We have several ways of getting data in and out of \psi in order to interop with other languages and platforms. Streams in any of these formats may be persisted to or read from disk, or may be communicated over a message queue.

Generic File Source/Writer Component

The simplest transport is via the file system. This is most appropriate for offline/batch processing.

A generic FileWriter<T> component is provided that, when given an IPersistentFormatSerializer, will persist a message stream to disk.

Similarly, a generic FileSource<T> component is provided, taking an IPersistentFormatDeserializer, to reconstitute such a persisted file as a \psi stream.

Message Queue Components

Message queues are most appropriate for live interop. Currently, only ZeroMQ is supported. In the future, Azure Storage Queue and/or Service Bus as well as Amazon SMQ may be supported.

While the \psi RemoteExporter/Importer is an excellent, high performance means of remoting, it assumes .NET on both ends. To facilitate remoting to Python and others, we provide message queuing components.

These components are IConsumer<T> and simply push to a message queue or are IProducer<T> and take messages from a queue. Given an IFormatSerializer/Deserializer, they handle packing/unpacking messages.

ZeroMQ/NetMQ

Note: The NetMQWriter and NetMQSource components below rely on TCP sockets, and all communication happens in the clear. These communication channels are not secure, and the user must ensure the security of the network as appropriate.

An implementation for ZeroMQ (calleg NetMQ for .NET) is provided. These components are configured with a URI, a topic name and an IFormatSerializer.

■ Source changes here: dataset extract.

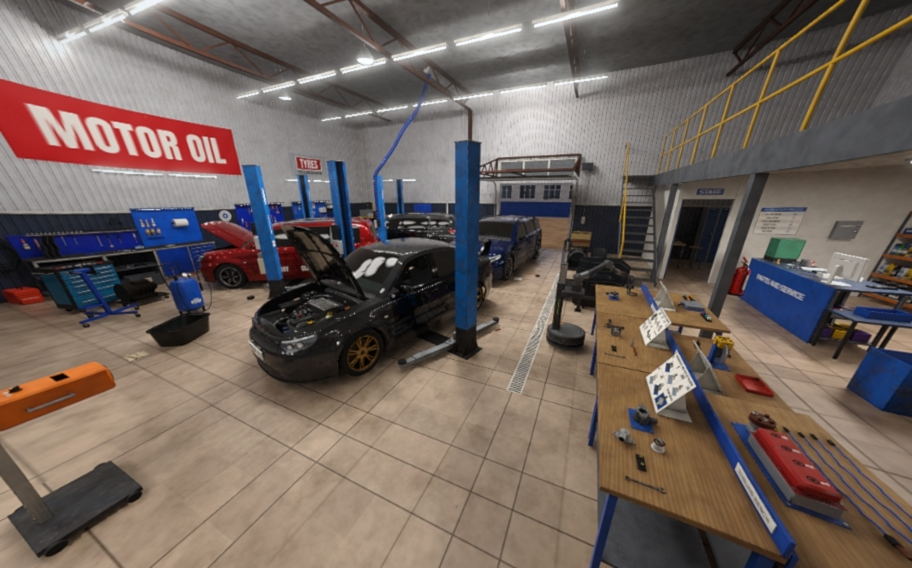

As in the above examples, a stream of messages of any type may be piped to a NetMQWriter and data from "outside" may be consumed by NetMQReader. These will be serialized and sent to the queue for consumption outside of \psi.

These components use the NetMQ Pub/Sub pattern, in which messages convey topic information (much like ROS). Subscribers may then subscribe by topic name.

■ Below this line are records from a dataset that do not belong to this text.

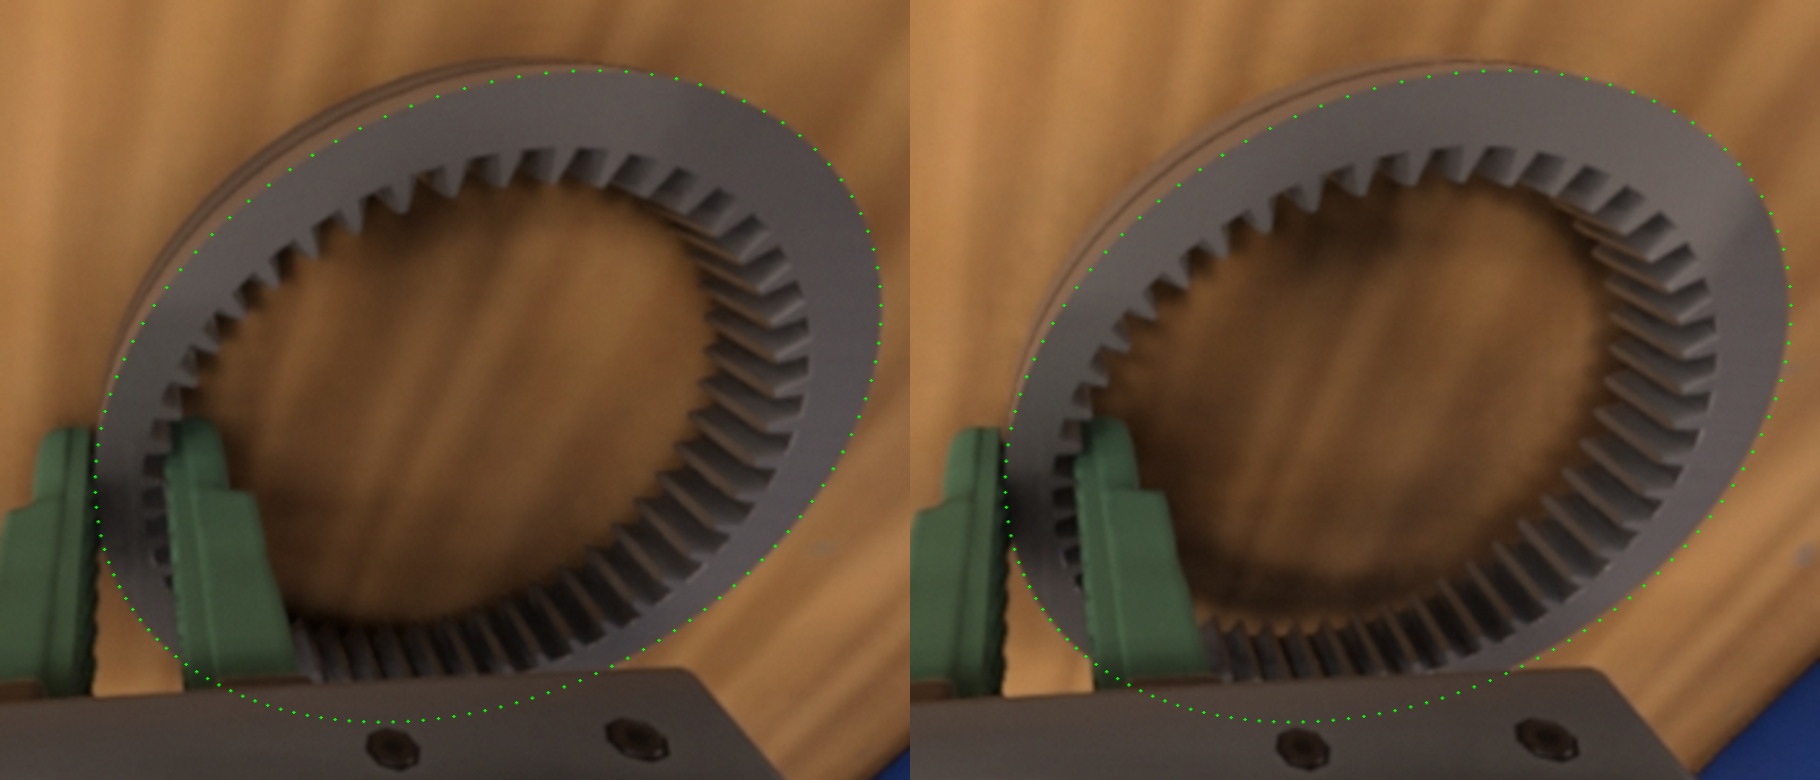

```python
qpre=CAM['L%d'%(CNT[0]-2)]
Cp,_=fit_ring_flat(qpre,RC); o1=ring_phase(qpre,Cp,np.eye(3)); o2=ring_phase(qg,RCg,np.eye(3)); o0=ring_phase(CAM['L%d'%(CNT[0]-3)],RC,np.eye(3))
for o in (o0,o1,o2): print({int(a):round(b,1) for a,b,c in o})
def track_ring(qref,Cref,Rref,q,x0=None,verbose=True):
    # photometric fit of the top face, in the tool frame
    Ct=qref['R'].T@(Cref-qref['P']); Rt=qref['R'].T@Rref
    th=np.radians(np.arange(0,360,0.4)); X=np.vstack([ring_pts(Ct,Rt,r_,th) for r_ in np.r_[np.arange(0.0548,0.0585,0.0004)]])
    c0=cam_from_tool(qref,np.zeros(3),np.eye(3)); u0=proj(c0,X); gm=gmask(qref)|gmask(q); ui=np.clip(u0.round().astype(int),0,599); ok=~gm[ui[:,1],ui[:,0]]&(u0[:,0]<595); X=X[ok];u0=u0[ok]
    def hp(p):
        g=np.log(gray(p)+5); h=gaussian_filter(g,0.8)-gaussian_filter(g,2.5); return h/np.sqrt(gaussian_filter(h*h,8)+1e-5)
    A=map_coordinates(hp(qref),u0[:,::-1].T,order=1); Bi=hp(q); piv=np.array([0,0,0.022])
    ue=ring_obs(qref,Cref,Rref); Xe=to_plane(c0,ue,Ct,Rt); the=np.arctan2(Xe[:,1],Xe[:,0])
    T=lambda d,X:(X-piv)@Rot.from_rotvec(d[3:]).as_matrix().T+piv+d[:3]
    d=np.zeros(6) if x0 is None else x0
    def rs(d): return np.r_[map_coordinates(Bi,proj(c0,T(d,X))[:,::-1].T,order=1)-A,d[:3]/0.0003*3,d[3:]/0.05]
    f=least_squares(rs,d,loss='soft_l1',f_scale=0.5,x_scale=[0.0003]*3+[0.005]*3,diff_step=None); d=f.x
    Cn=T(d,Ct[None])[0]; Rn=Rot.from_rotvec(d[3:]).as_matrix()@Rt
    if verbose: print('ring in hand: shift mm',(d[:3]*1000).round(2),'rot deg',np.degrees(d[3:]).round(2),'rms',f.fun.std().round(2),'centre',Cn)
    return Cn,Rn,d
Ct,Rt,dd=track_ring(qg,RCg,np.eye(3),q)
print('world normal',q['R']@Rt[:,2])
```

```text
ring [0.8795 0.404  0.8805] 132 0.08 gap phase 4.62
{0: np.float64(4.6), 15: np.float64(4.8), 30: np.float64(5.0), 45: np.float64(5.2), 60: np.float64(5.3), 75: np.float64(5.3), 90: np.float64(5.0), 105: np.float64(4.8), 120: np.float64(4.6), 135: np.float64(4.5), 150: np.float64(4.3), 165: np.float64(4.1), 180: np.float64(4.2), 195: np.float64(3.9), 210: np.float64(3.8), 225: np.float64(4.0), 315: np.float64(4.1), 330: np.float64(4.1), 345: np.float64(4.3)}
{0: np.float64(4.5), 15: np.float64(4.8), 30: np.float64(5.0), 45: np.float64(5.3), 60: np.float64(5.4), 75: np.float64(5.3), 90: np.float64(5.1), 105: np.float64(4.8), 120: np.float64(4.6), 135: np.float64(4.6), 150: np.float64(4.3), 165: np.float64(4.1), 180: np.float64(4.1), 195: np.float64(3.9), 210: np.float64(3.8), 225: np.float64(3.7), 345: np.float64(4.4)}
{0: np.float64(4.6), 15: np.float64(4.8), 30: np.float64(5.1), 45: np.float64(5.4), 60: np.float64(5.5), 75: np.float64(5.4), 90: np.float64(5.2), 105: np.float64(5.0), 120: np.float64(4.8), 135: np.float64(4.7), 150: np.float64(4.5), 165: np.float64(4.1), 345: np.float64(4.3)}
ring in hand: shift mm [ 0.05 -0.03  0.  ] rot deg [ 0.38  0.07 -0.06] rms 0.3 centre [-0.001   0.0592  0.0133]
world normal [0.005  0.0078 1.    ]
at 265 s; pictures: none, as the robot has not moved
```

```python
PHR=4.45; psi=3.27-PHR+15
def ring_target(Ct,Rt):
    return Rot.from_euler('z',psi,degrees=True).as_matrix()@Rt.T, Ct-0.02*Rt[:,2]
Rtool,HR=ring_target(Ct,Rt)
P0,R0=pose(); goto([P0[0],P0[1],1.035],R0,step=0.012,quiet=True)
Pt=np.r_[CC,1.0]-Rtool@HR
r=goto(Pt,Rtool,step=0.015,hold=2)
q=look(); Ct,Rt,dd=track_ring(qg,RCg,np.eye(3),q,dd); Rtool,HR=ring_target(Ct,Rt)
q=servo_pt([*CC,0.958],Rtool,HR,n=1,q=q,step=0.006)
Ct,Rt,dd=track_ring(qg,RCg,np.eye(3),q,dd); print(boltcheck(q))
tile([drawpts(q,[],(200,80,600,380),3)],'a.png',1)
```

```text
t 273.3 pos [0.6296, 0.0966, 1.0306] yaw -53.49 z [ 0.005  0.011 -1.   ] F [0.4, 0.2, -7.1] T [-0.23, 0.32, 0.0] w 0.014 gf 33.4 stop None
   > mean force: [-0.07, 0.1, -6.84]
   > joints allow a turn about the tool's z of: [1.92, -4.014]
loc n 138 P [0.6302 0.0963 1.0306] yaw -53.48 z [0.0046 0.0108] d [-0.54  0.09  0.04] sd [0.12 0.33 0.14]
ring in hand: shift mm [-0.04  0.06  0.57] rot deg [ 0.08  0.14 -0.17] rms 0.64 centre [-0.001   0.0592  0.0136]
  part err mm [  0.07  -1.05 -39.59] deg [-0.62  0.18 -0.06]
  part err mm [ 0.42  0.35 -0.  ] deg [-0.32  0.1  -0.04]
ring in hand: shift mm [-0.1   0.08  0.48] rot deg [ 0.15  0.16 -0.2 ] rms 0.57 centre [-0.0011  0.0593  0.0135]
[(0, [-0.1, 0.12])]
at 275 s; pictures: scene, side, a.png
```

By default the writer component has a single In receiver which sends to the topic specified at construction. This is the most common case. To facilitate multiple topics over one channel, the AddTopic(...) method may be called; returning an additional IReceiver<T> to which to pipe.

CLI Tool

The PsiStoreTool exposes the above facilities as a command-line tool. It may be used to explore available streams in a store, convert to other formats (MessagePack, JSON, CSV) and persist to disk or send over a message queue for consumption by other platforms and languages.

Rendezvous

Configuration of a distributed \psi system, using a mixture of ZeroMQ, Remoting, etc. can become difficult. There is a basic Rendezvous system available, allowing endpoints to advertise themselves to facilitate discovery at runtime.